At least, it’s hard to imagine using the internet in some of the ways that used to feel normal.
@Haste Could be. I'm pretty nostalgic for the time when search was Webcrawler and Altavista. Don't know if the early internet was as trustworthy as I'd give it credit for now, but at least there were less financial incentives to lie to users.
Now I don't really have the energy to retake the net. I read about the small web and it sounds a lot of fun, but somehow I can't really get the hang of it.
-
@Haste How are you defining journalists? For me a journalist is someone like @briankrebs Not many around anymore, I gave up on NPR over a decade ago because quality and depth were gone, despite them still retaining some real journalists, they weren't allowed to work as such. I suspect Brian has much deeper understanding and insights into the issue than myself with his background and expertise.

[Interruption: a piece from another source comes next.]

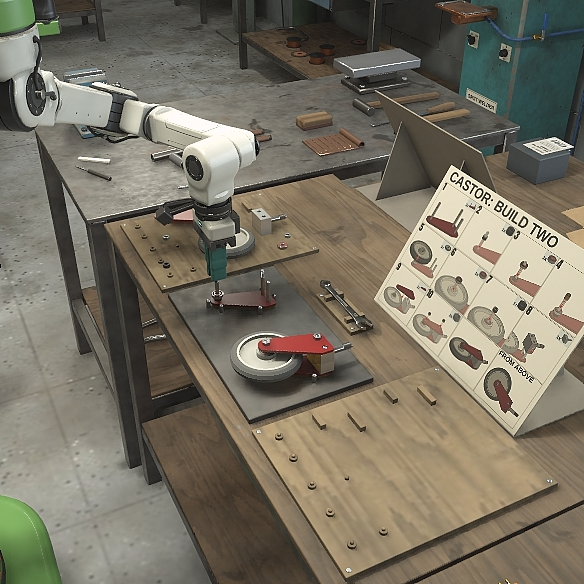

@CliffsEsport @Haste Yeah, back when I first started in journalism in the 90s, the major publications all had real experts who were assigned to or carved out specific beats like aviation, cars, healthcare, education, the environment, the courts, etc. These were largely well educated people who knew these awfully complex subjects intimately and could explain them simply but fairly to anyone. To the extent they want any reporters to write about these specific subjects anymore, newsrooms tend to favor young (cheap, replaceable) general assignment folks who lack that institutional knowledge.
-
R relay@relay.infosec.exchange shared this topic
-
It’s been a weird couple days; I keep running into this talking point that “journalists won’t use Mastodon unless we incentivize engagement farming”.
Meanwhile I’m having a *great* experience here, because I use it to— I dunno— actually talk to people and form relationships?
I reject the premise that mastodon isn’t useful for reporters. I think it’s more accurate that modern news orgs use social media in purely extractive ways.
You might get more reporters that way, but you won’t like them.
@Haste Thank goodness there is someone here talking about one-way communication from journos and big follower “personalities”. Extractive is exactly the right term and I hate that approach. There should be engagement and community building - especially important now IMO. Just followed you.